Garden: Gardening is all encompassing. Our model grow-box garden and community garden are designed for many purposes: to encourage tribal members, especially troubled youth and their families, to grow and cook healthy foods and to learn business skills such as selling organic produce to tribal schools, farmers markets, the tribal grocery store, and restaurants. Plans are in order for a seasonal high tunnel this spring, which will extend the growing season in our area and enable a greater amount and wider selection of produce. We are currently looking into hydro-turbine generators, including hydroponic facilities.

History of Uinta Springs Ranch (by Forrest Cuch)

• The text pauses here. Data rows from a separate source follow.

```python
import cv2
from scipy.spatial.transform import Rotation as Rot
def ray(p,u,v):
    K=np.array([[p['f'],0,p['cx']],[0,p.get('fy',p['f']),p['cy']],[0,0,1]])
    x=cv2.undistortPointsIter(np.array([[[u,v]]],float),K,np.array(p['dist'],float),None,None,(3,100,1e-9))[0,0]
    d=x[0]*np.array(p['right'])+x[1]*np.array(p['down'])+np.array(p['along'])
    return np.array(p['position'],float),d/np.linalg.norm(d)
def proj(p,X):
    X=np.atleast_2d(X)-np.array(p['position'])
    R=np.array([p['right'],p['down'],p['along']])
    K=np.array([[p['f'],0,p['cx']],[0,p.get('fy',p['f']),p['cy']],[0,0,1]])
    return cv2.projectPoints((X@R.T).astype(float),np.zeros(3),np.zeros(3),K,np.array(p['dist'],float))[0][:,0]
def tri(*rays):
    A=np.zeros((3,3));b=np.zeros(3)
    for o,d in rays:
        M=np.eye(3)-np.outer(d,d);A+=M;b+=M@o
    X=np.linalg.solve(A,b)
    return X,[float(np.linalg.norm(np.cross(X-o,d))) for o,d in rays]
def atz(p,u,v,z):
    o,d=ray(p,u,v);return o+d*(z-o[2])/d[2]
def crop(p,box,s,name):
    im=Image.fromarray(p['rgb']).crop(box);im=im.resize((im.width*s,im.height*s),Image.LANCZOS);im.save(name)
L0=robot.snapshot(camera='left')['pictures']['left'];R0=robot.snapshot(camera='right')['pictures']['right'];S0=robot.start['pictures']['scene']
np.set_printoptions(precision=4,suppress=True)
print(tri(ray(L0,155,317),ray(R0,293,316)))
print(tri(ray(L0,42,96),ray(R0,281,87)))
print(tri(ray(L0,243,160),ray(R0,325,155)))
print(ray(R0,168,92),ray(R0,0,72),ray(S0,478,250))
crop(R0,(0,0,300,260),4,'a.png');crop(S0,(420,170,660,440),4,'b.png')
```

Located on what is called Indian Bench in Uintah County, this beautiful ranch is an inheritance gift from my Great Uncle Billy Chapoose. My mother cared for Uncle Billy during his latter years. He lived in our home for many years and served as a grandfather to me. Uncle Billy left the land to my mother, Josephine LaRose and her sister, my Aunt Mary Mae Murray. Following my mother's death in 1970, the property was left to me. I bought Aunt Mary's share shortly thereafter.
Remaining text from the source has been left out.